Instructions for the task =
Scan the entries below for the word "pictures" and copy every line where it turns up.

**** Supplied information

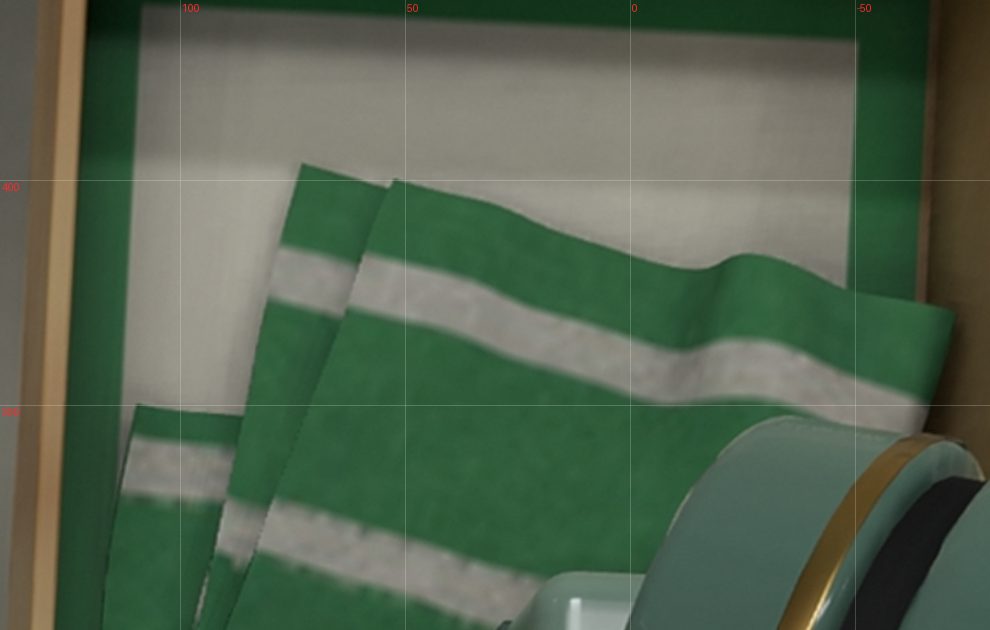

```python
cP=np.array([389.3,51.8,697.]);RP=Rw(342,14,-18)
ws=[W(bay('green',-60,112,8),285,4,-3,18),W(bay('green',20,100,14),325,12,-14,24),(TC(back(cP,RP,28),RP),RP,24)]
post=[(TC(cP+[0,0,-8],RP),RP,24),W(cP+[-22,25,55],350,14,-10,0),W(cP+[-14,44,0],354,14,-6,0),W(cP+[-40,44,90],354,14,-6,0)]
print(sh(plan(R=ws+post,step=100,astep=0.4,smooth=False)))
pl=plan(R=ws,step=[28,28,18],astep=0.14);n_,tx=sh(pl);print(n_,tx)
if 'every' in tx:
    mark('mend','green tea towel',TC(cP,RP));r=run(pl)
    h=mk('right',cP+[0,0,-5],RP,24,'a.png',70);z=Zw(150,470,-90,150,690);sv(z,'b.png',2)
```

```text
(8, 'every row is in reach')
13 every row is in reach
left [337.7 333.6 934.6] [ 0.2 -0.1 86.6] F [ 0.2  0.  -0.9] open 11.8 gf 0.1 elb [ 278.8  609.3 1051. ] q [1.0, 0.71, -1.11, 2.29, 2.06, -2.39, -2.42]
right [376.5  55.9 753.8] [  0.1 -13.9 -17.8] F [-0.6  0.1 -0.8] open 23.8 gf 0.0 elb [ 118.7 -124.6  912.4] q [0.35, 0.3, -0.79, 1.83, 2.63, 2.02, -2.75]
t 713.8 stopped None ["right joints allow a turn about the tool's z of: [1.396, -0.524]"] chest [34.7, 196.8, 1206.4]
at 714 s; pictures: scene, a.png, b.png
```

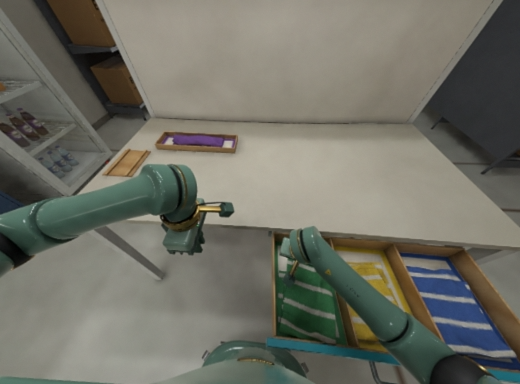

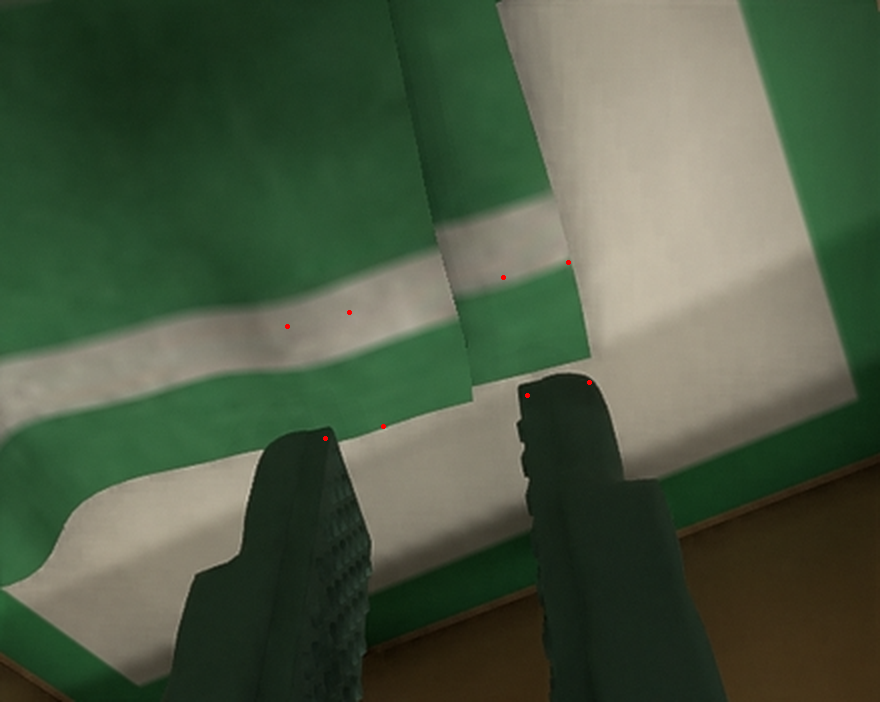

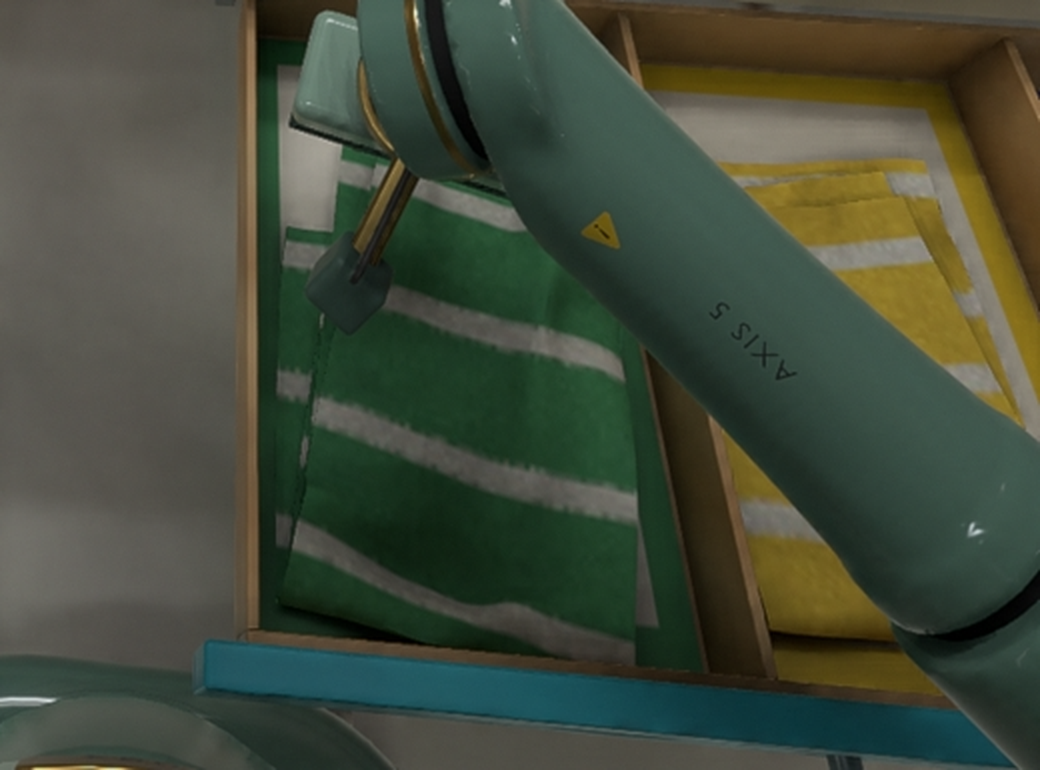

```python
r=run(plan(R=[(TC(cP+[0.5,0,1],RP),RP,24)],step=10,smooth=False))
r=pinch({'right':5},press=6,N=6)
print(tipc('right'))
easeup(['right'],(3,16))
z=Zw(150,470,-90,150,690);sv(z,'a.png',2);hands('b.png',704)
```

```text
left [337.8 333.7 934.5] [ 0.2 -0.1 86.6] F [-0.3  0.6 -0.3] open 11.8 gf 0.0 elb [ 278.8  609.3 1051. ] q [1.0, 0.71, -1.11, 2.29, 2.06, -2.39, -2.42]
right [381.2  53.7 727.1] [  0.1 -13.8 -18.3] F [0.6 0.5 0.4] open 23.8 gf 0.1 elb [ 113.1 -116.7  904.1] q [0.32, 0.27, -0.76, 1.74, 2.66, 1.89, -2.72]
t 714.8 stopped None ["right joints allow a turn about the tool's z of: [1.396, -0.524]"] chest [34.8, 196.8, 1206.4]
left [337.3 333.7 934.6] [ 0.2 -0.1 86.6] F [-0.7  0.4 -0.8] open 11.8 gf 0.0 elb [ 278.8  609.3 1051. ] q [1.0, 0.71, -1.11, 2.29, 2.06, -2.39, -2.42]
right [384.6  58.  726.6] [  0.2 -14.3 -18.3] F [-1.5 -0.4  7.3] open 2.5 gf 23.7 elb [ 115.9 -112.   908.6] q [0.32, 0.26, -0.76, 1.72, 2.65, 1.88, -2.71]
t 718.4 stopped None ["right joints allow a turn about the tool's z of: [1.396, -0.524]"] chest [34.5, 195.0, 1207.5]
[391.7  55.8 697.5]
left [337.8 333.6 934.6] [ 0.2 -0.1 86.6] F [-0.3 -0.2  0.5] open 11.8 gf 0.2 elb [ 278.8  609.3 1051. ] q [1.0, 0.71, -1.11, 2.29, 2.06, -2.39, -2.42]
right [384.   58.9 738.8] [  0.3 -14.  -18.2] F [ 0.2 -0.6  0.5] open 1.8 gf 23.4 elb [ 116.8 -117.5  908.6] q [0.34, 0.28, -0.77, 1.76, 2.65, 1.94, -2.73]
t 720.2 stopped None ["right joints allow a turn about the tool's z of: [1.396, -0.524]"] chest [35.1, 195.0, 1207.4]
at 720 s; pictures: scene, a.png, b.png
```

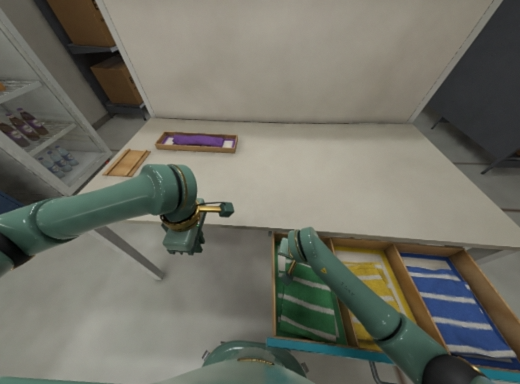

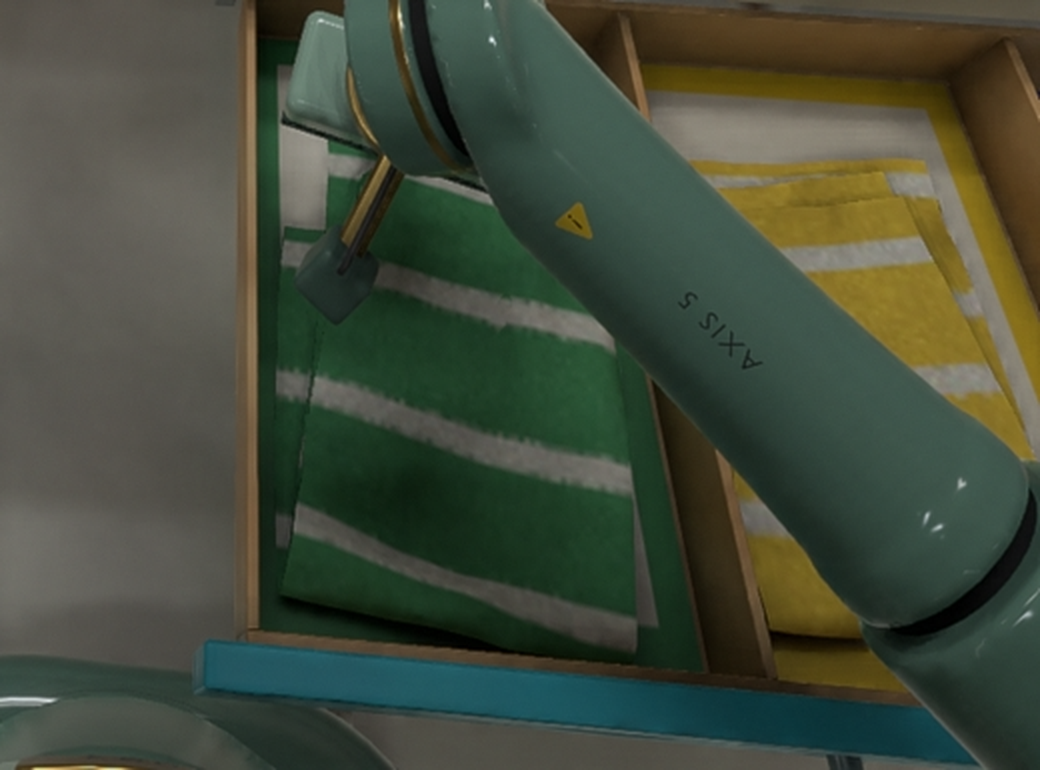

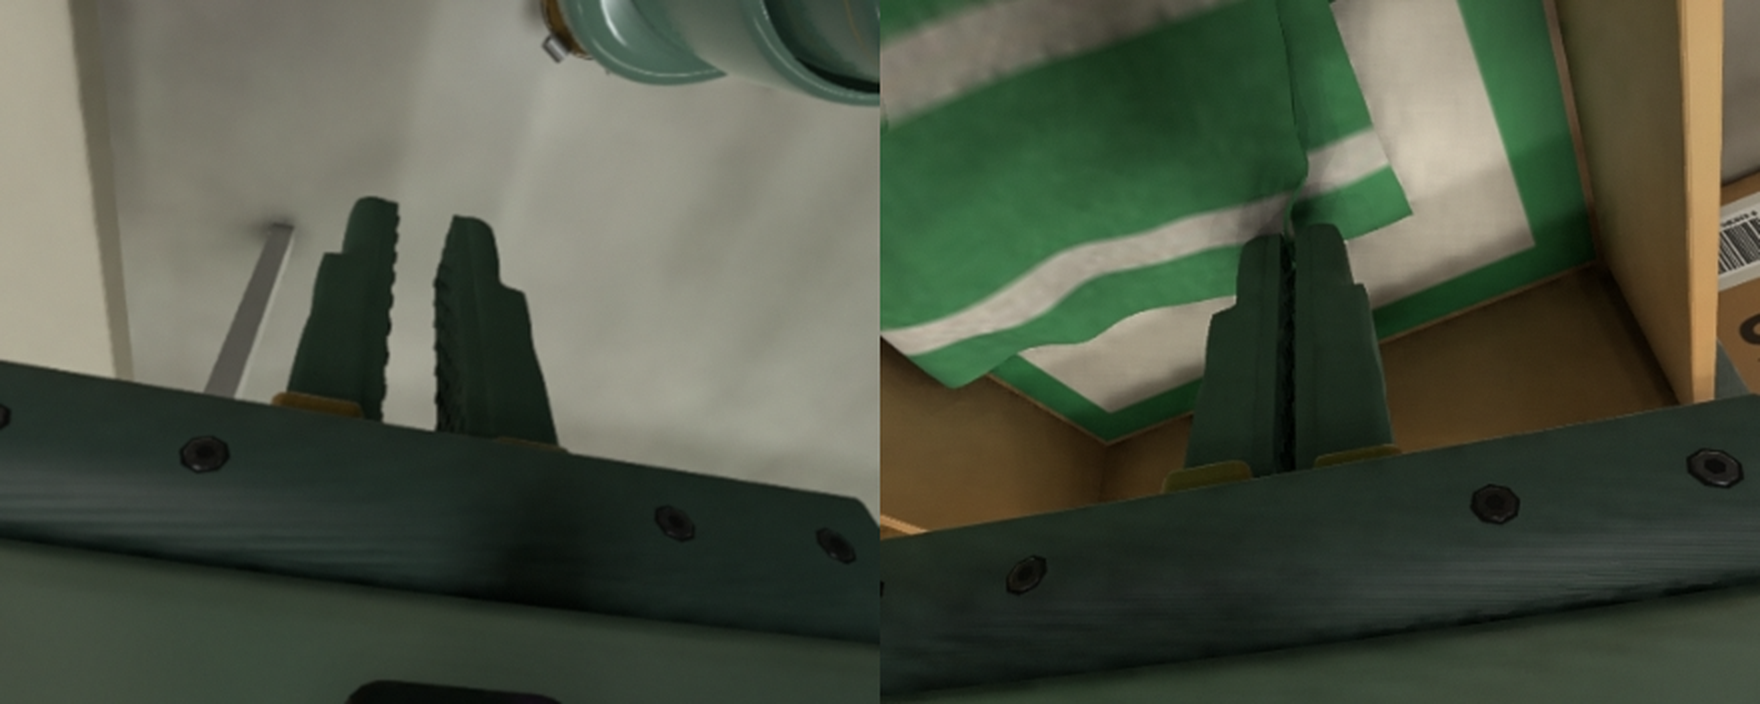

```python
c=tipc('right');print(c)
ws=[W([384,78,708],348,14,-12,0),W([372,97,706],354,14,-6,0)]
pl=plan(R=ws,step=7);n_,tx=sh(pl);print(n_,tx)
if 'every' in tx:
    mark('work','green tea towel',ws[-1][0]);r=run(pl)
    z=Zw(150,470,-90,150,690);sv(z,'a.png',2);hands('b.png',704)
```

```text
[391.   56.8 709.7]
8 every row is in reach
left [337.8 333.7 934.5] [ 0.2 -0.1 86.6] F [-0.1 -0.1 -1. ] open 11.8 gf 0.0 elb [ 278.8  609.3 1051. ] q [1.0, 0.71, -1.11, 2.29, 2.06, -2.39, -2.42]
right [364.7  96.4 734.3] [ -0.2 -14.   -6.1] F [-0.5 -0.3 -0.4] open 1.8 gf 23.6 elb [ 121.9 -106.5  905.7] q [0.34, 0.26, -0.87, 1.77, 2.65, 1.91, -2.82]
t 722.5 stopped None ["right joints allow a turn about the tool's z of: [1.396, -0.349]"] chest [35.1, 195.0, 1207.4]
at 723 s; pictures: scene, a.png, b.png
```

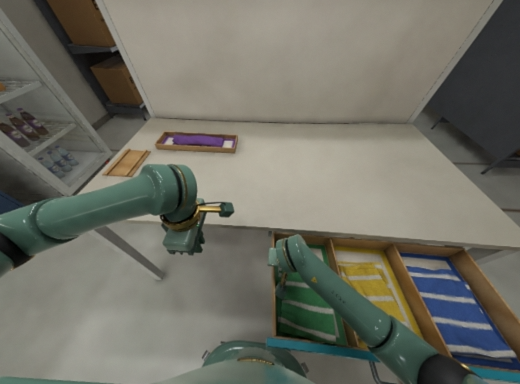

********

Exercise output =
at 714 s; pictures: scene, a.png, b.png
at 720 s; pictures: scene, a.png, b.png
at 723 s; pictures: scene, a.png, b.png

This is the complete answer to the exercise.